Chiefari è ricoverato con una serie di pluritraumi in un letto al reparto di chirurgia dell’ospedale di Noverato. A fatica Chiefari racconta quanto è successo ancora incredulo per come si sono svolti i fatti.

«Sabato sera davanti al mio locale – dice –  abbiamo posizionato un maxi schermo per i Mondiali e per vedere insieme ai nostri affezionati clienti la partita tra Italia e Inghilterra. Una serata normale con qualche grido di gioia in occasioni delle reti azzurre, ma niente di così rilevante. Noi non facciamo certo musica o discoteca e l’occasione dei Mondiali è stata  per noi e il nostro locale una cosa episodica».

«Chiuso alle ore due il locale – aggiunge Chiefari – al mattino  intorno alle ore otto ho effettuato la regolare apertura, poi mi sono allontanato all’esterno per innaffiare il verde del locale. All’improvviso verso di me è venuto una persona palestrata e a torso nudo, neanche una parola che facesse presagire quello che sarebbe successo da lì a qualche minuto. Improvvisamente quella persona mi ha dato una testata rompendomi il setto nasale  e facendomi cadere a terra. Solo il tempo di alzarmi per cercare in qualche modo di difendermi che sono stato fermato da dietro dal padre di questa persona che mi impediva di muovermi. A quel punto è iniziata una aggressione vera e propria, colpi selvaggi, pugni, calci  e spintoni. A quel punto è intervenuta in mio soccorso una dipendente del mio locale che ha cercato di mettersi tra me e quelle due persone. M la ragazza è stata con forza scaraventata a terra  subendo  anche lei una serie di lesioni».

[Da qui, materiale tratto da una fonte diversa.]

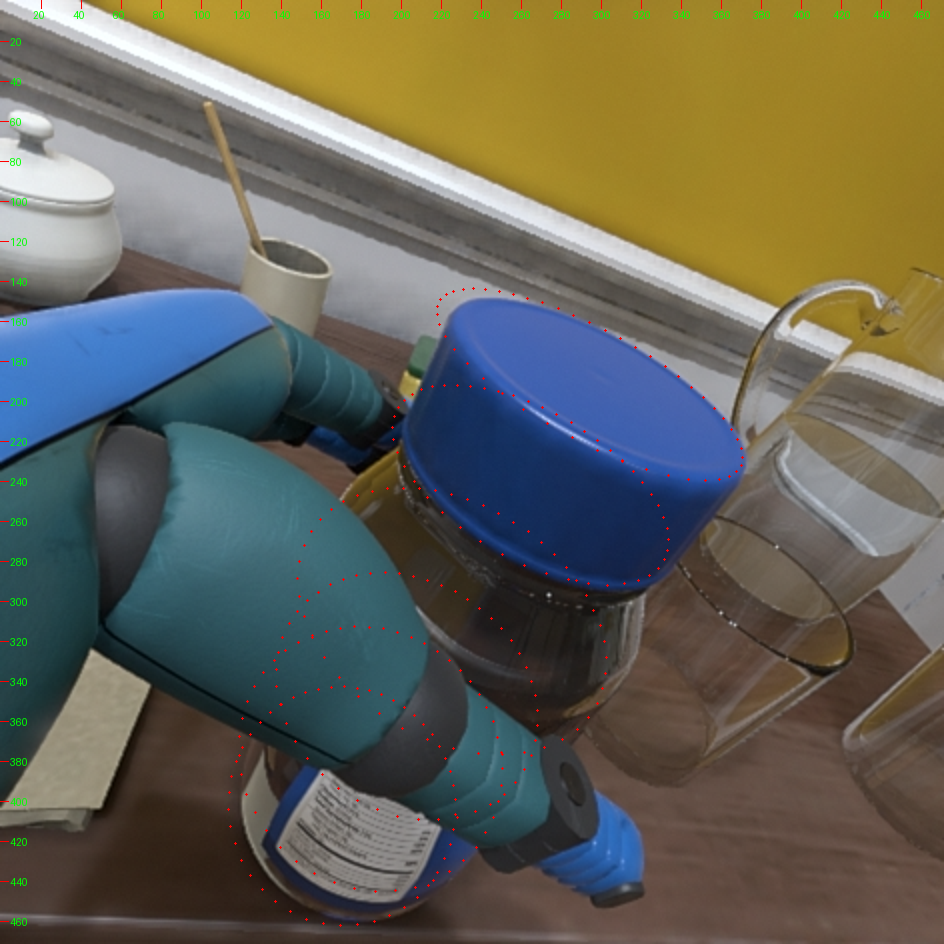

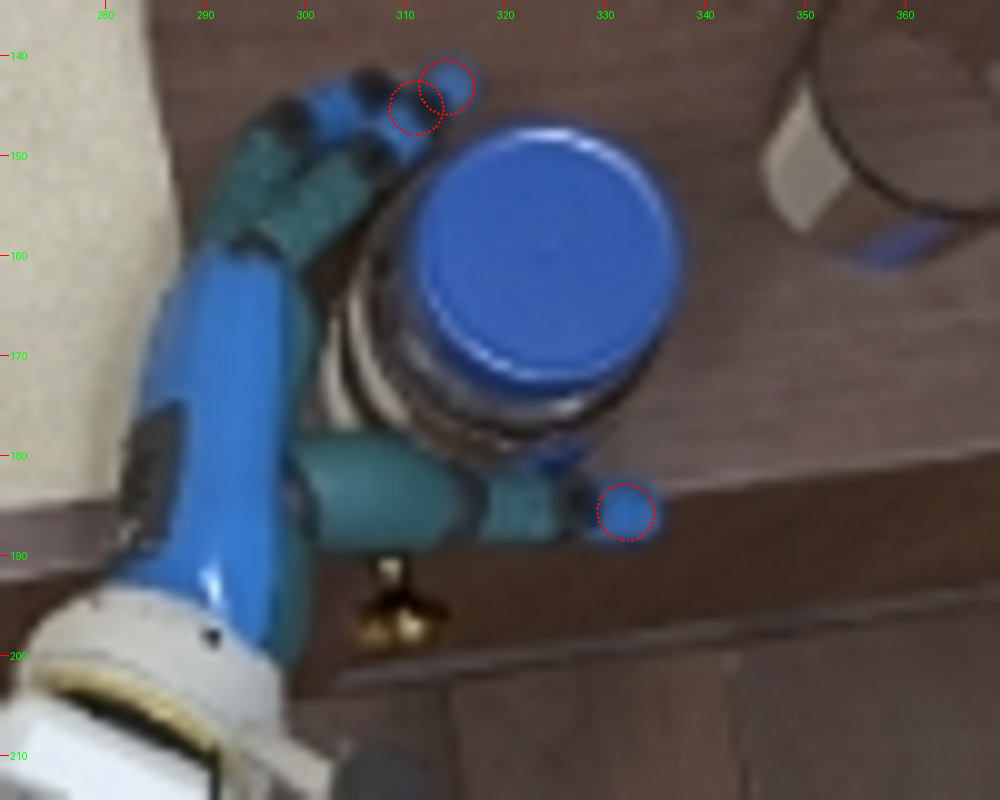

Anche una donna che dal marciapiede di fronte veniva in mio soccorso – dice ancora Chiefari con un filo di voce –  è stata  investita in modo involontario da una autovettura in transito. Scene di panico  agli occhi dei presenti. Solo l’arrivo delle forze dell’ordine, carabinieri del nucleo radiomobile e polizia municipale ha messo la parola fine a questa aggressione».

 Ora il tutto è al vaglio degli inquirenti. Le immagini del sistema di videosorveglianza daranno una valida mano per ricostruire le fasi di quanto accaduto in una mattina di domenica con Soverato ancora assonnata.

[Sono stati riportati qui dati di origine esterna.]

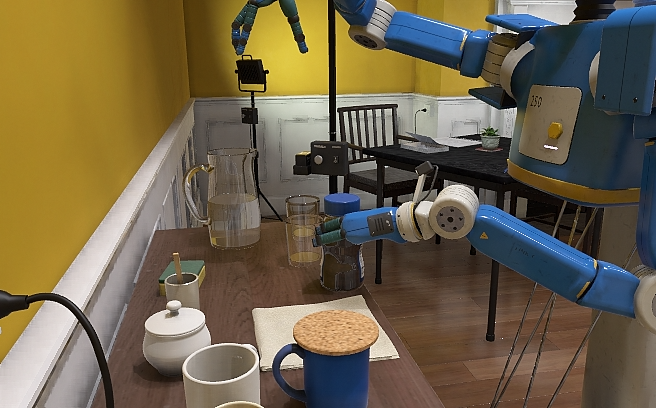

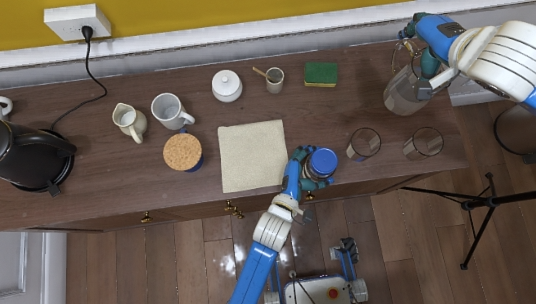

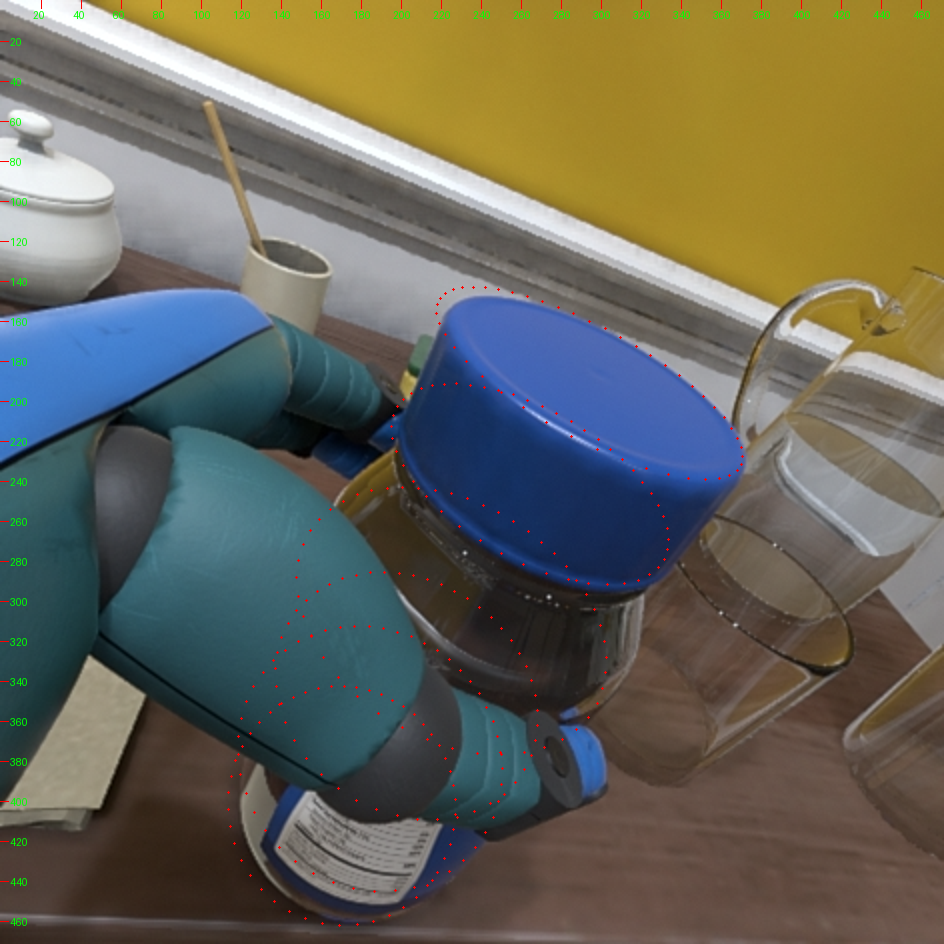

Adesso Chiefari è nel letto di un ospedale, dolorante e frastornato, lui e la sua famiglia vogliono solo lavorare in pace e gestire i loro due locali, l’altro è situato accanto all’ospedale cittadino.

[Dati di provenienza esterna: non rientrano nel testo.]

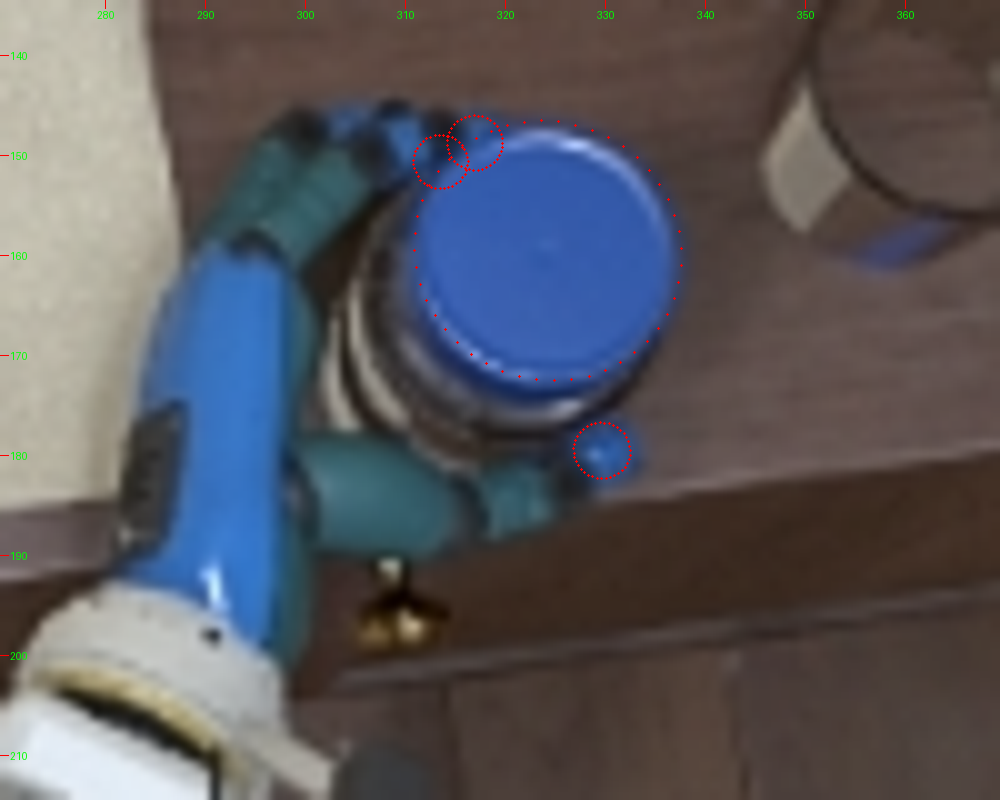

Il referto dell’ospedale parla chiaro: ”Frattura scomposta del setto nasale, caviglia slogata, frattura polso destro, due costole contuse, un morso con sei punti di sutura, dolori e contusioni diffusi per tutto il corpo, per un totale di trenta giorni di prognosi”.

Chiefari ha presentato denuncia presso i carabinieri della compagnia di Soverato, per lesioni e aggressione verso due persone. Agli inquirenti ora spetta di verificare l’esatta dinamica di questi fatti.